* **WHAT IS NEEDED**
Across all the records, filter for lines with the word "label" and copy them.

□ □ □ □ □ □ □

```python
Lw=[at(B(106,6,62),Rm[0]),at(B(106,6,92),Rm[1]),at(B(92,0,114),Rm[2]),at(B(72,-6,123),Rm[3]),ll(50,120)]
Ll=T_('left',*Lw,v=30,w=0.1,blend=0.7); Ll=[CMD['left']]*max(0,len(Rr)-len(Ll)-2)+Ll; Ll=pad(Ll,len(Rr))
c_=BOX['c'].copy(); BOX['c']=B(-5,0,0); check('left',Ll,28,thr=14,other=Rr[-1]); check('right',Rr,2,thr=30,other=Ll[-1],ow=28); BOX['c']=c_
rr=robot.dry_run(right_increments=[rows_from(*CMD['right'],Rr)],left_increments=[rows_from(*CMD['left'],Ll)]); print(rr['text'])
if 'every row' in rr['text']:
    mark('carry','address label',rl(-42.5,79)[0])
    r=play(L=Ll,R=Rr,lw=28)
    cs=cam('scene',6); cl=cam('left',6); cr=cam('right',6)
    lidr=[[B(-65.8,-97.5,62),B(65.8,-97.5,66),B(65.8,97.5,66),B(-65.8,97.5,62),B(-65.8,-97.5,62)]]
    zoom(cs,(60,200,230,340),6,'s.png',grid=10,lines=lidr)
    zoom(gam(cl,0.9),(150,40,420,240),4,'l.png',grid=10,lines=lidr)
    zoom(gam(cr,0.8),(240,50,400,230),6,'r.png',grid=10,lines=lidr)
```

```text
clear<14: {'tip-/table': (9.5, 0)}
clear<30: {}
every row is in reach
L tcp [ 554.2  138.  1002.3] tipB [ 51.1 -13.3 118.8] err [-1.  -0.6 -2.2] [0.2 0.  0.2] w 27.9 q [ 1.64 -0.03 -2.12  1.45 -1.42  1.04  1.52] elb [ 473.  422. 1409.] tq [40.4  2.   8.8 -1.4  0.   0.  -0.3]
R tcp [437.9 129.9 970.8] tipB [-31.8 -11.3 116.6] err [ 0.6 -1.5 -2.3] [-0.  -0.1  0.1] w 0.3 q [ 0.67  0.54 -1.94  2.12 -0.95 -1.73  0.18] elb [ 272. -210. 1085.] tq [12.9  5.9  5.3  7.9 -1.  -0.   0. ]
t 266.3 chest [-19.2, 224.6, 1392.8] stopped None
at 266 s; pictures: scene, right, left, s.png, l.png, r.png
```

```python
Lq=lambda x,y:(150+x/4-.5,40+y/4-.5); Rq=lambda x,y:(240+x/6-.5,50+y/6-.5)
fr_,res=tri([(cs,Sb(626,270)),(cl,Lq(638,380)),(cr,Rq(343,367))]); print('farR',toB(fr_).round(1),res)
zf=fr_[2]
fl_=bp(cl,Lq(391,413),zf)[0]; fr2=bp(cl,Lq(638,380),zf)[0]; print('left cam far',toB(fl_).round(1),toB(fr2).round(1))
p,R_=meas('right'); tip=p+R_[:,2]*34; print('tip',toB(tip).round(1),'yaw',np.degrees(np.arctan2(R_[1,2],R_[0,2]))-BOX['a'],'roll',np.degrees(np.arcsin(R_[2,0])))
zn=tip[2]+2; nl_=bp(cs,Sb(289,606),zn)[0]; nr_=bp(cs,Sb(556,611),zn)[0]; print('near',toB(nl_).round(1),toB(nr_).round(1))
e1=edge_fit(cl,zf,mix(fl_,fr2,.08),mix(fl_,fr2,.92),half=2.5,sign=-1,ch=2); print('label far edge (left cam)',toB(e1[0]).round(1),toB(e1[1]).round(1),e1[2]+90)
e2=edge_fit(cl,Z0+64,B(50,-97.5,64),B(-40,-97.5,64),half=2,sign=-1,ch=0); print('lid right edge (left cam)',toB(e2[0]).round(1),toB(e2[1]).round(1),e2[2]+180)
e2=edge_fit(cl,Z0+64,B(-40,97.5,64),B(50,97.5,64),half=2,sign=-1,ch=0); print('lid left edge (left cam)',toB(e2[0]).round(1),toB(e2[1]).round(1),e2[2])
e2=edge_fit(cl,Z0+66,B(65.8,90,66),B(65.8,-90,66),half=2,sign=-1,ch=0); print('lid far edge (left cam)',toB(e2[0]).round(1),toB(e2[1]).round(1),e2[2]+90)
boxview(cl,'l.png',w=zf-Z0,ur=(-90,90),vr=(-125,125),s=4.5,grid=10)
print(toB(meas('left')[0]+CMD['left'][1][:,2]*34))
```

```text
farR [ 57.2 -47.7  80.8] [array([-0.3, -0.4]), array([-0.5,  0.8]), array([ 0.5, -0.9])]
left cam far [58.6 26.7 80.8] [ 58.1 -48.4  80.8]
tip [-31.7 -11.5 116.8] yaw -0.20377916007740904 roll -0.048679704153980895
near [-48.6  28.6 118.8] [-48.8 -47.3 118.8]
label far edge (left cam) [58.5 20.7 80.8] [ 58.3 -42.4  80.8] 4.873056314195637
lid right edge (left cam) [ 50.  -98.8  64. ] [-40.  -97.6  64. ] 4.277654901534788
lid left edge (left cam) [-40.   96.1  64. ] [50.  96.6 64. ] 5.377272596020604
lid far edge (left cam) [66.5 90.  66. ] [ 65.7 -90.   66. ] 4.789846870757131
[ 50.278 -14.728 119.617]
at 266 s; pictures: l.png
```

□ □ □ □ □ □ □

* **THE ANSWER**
    mark('carry','address label',rl(-42.5,79)[0])
e1=edge_fit(cl,zf,mix(fl_,fr2,.08),mix(fl_,fr2,.92),half=2.5,sign=-1,ch=2); print('label far edge (left cam)',toB(e1[0]).round(1),toB(e1[1]).round(1),e1[2]+90)
label far edge (left cam) [58.5 20.7 80.8] [ 58.3 -42.4  80.8] 4.873056314195637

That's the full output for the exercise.